For 130 years, the explicit teaching of the Church has been that from the two-fold dignity of Saint Joseph as husband of Mary and earthly father of the Incarnate Word “flowed the obligation which nature lays upon the head of families, so that Joseph became the guardian, the administrator, and the legal defender of the divine house whose chief he was. And during the whole course of his life he fulfilled those charges and those duties. He set himself to protect with a mighty love and a daily solicitude his spouse and the Divine Infant; regularly by his work he earned what was necessary for the one and the other for nourishment and clothing; he guarded from death the Child threatened by a monarch’s jealousy, and found for Him a refuge; in the miseries of the journey and in the bitterness of exile he was ever the companion, the assistance, and the upholder of the Virgin and of Jesus. Now the divine house which Joseph ruled with the authority of a father, contained within its limits the scarce-born Church.”
Therefore, this unique dignity of Saint Joseph’s at the same time made him head of [the] family and placed great responsibilities on his shoulders, with all the work and demands that this brought with it.
Nevertheless, “whenever the divine favor chooses someone to receive a special grace, or to accept a lofty vocation, God adorns the person chosen with all the gifts of the Spirit needed to fulfill the task at hand. This general rule is especially verified in the case of Saint Joseph, the foster-father of our Lord and the husband of the Queen of our world, enthroned above the angels.”

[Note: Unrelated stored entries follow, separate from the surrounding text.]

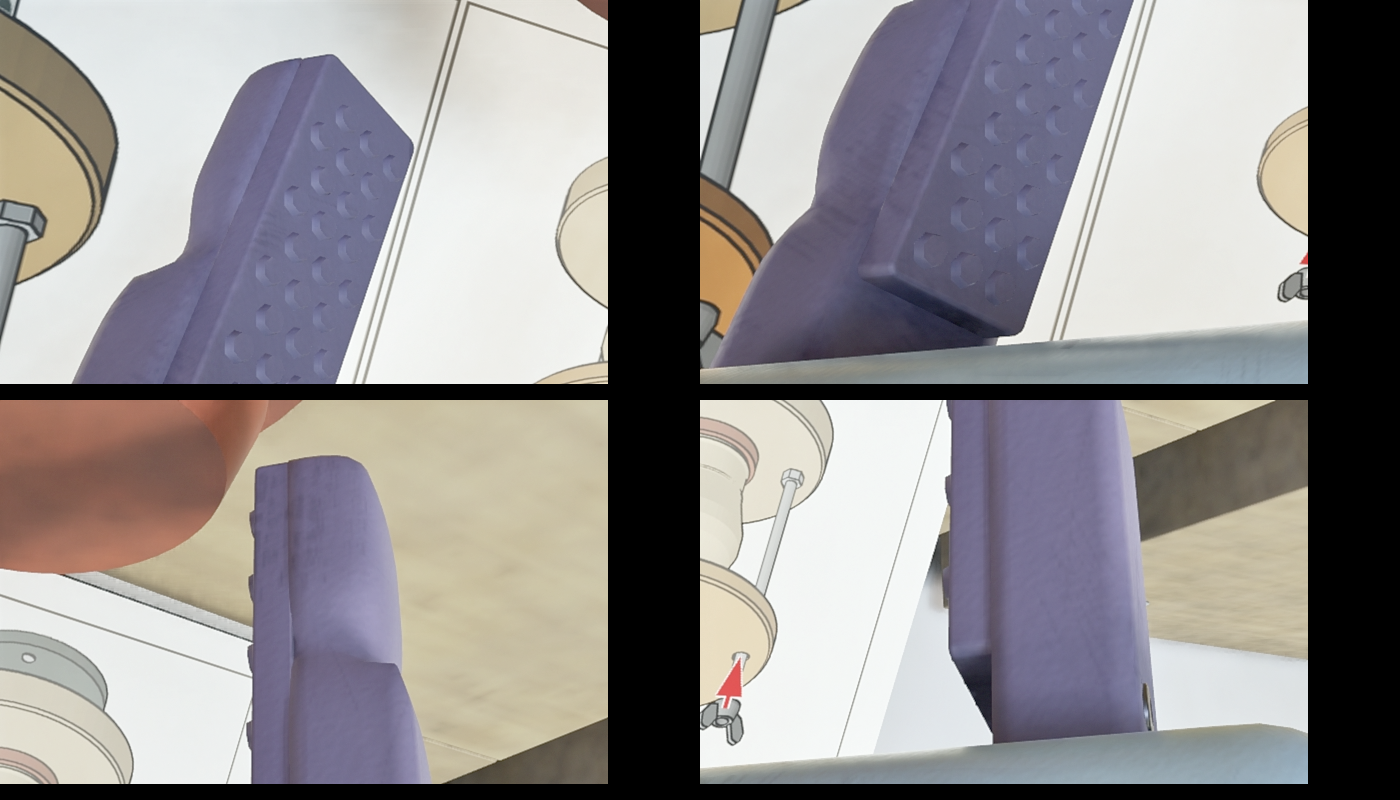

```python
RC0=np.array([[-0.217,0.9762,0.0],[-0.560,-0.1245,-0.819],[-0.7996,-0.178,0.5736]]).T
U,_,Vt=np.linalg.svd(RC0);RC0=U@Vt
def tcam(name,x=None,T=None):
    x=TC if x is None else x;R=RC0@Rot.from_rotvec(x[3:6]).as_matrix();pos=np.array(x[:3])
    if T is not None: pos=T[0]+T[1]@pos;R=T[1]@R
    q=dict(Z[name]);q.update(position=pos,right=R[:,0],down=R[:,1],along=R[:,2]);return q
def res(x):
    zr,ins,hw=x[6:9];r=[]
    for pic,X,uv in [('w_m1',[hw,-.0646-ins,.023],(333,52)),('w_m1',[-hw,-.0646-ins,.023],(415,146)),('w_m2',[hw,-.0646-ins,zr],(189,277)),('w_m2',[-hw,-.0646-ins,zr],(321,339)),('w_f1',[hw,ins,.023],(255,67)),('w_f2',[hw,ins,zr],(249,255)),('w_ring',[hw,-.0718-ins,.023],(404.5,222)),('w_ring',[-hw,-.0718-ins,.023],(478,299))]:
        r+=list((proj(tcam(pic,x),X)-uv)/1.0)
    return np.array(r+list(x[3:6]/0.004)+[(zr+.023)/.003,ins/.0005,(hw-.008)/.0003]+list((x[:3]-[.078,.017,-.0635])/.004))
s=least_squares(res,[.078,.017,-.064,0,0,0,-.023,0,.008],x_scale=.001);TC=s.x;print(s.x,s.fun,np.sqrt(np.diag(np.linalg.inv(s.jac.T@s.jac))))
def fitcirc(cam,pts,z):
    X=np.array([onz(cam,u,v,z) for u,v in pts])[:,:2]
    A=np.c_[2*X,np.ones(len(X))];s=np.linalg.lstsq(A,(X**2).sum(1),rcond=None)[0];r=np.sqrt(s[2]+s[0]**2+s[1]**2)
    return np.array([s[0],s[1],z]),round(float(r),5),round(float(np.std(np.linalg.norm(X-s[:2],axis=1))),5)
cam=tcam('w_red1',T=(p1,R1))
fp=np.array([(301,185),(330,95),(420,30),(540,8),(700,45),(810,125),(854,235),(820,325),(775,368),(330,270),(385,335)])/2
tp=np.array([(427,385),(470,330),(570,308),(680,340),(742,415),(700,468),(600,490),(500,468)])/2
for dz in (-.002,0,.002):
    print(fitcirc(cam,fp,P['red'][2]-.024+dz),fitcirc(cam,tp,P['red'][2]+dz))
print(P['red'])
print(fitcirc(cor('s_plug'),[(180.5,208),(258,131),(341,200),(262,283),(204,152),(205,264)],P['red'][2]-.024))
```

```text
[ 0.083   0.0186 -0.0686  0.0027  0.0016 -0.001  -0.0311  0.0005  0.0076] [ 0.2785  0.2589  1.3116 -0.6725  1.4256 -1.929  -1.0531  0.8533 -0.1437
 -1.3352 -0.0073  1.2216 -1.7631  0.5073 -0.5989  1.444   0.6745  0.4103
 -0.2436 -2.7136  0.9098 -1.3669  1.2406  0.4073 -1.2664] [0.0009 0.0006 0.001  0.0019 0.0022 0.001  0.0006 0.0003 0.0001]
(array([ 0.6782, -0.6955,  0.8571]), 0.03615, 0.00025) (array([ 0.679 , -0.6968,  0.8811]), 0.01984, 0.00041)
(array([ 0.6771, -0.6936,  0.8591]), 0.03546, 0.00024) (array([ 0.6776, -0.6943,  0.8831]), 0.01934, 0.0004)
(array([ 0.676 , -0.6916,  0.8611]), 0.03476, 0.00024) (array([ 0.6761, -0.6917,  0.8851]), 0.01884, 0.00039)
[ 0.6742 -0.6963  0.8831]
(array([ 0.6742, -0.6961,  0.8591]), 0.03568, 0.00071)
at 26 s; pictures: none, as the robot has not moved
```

Indeed, such was the soil that grace found in Saint Joseph’s soul, that it bore copious fruit of virtues that adorned even more the already magnificent family life of the Holy Family.
And so Saint Bernard beautifully said: “[In Joseph], a man whom, like another David, God found according to his own heart, and to whom He entrusted His most precious secret; to whom, as to David, He made manifest the uncertain and hidden things of His wisdom, and to whom He revealed a mystery hidden from the great ones of the world. To Joseph it was given to behold Him whom many kings and prophets had desired to see and had not seen, to hear and had not heard. And not only was he allowed to behold Him and listen to His words, but he might bear Jesus in his arms, guide his steps, embrace and caress Him, feed and protect Him.”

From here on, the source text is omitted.